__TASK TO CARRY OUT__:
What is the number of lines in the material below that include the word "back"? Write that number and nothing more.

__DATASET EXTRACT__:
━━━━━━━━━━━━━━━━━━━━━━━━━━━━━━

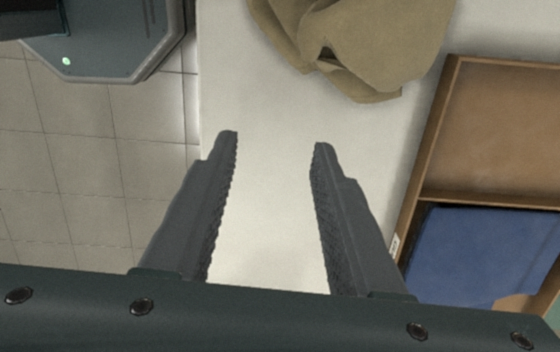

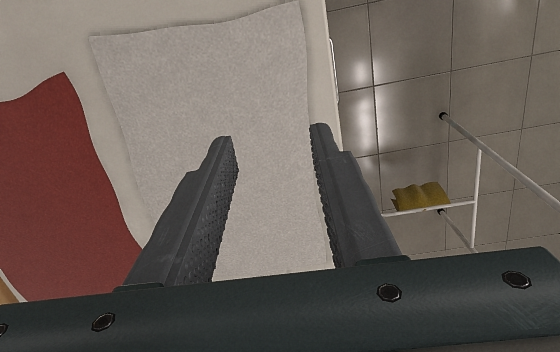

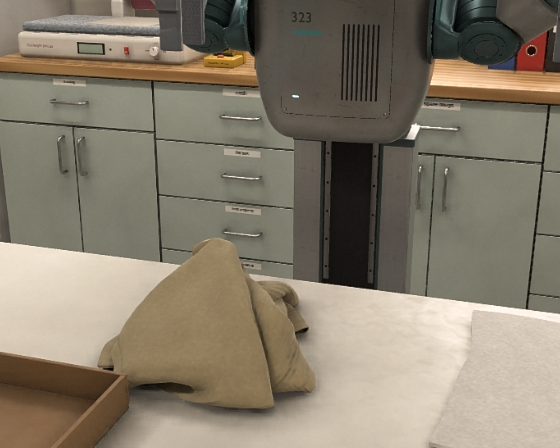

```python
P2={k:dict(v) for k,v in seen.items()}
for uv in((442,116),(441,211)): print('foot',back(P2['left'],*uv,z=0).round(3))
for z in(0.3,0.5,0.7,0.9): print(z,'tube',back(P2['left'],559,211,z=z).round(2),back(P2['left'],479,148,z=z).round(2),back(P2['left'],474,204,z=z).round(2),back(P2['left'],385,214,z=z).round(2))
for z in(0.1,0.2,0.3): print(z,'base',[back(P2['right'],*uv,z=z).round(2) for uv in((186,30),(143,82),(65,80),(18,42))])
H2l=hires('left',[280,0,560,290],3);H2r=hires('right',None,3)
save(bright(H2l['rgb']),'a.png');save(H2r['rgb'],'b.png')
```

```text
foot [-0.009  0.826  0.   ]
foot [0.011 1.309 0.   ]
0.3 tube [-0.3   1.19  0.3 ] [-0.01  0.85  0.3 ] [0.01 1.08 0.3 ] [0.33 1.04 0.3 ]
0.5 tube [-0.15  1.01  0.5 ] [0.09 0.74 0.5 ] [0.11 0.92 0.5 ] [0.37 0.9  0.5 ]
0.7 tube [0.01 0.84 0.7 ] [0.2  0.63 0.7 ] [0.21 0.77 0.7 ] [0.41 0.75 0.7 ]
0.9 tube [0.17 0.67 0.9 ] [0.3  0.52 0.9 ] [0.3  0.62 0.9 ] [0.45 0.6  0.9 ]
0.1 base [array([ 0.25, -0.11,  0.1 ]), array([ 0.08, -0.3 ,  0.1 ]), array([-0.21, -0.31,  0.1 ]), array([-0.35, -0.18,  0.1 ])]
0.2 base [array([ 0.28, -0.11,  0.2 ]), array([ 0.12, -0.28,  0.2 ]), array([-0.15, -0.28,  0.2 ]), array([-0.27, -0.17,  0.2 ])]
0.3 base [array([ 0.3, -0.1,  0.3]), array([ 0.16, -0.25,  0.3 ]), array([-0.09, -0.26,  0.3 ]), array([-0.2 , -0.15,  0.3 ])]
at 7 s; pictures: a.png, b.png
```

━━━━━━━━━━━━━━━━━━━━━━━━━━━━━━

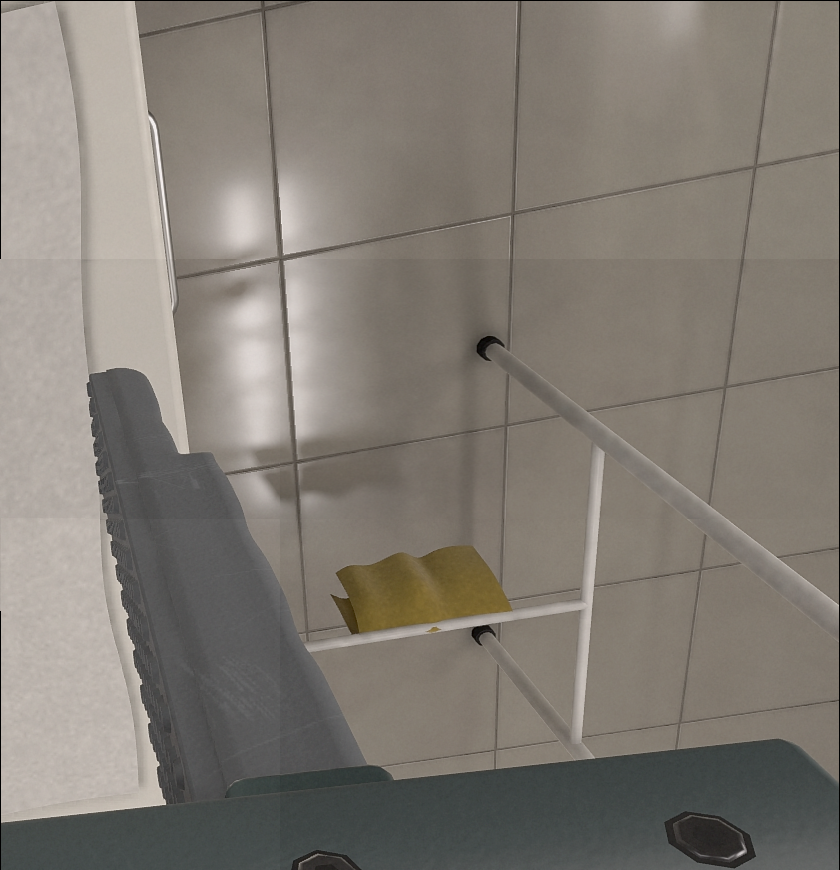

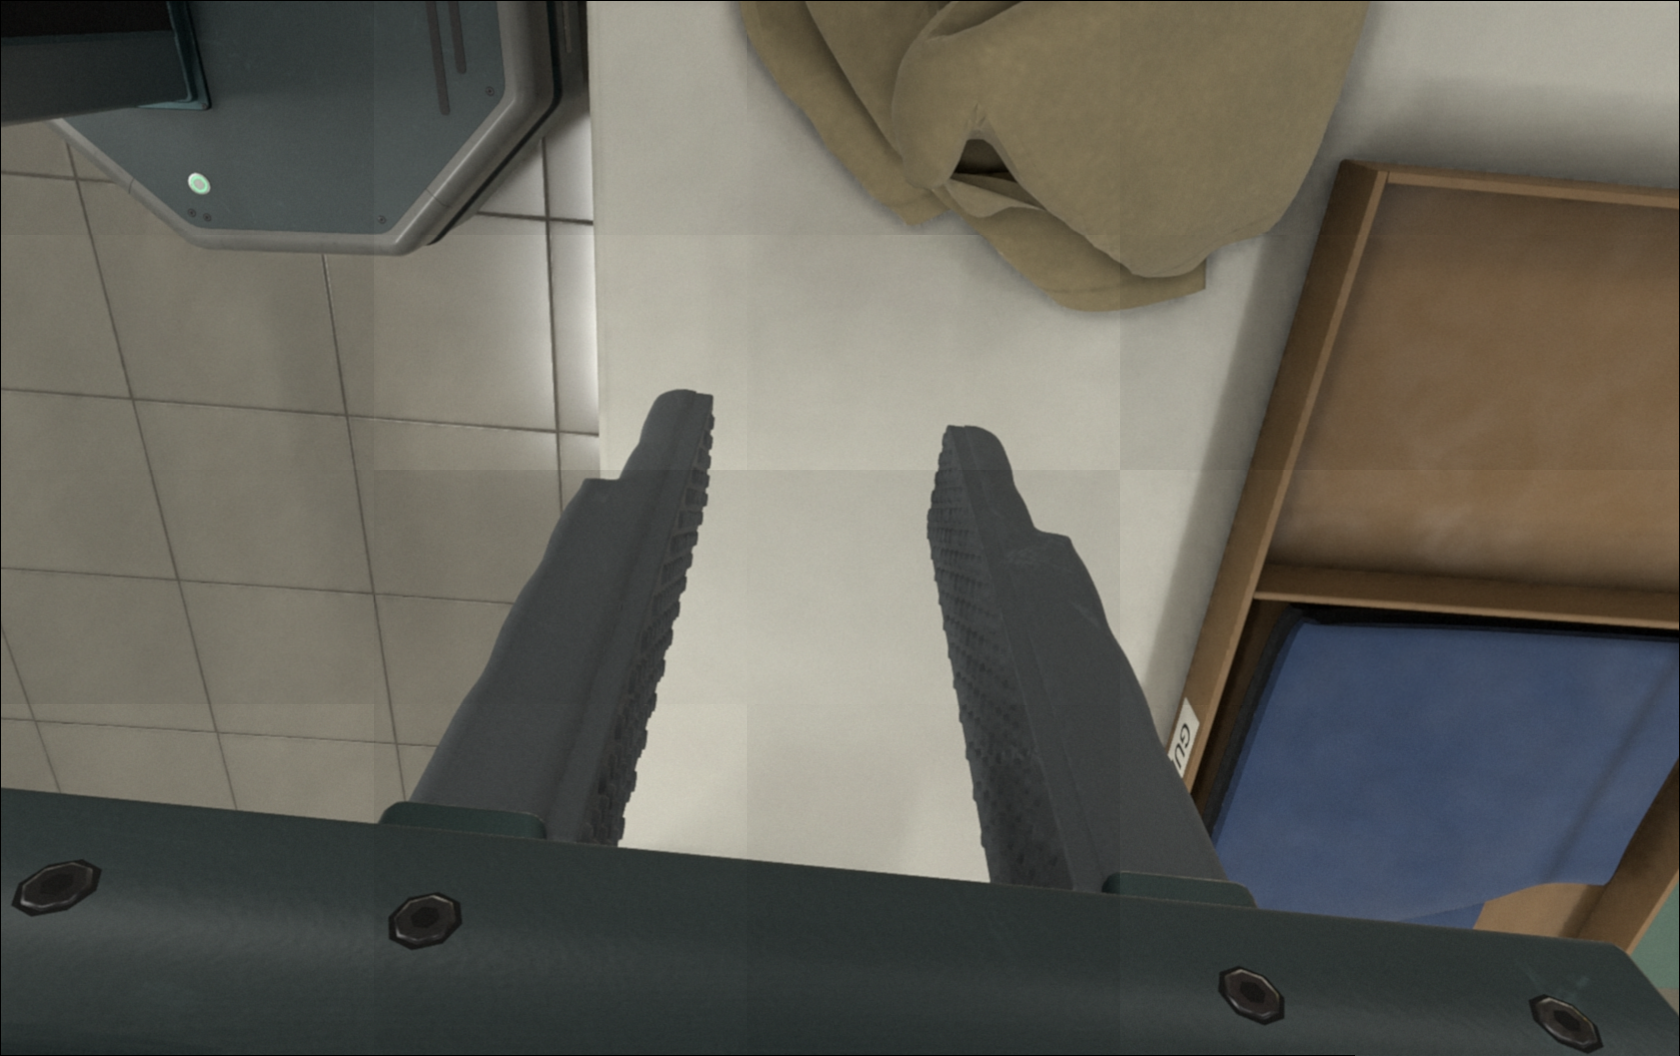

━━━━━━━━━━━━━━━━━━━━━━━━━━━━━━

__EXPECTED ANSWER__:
3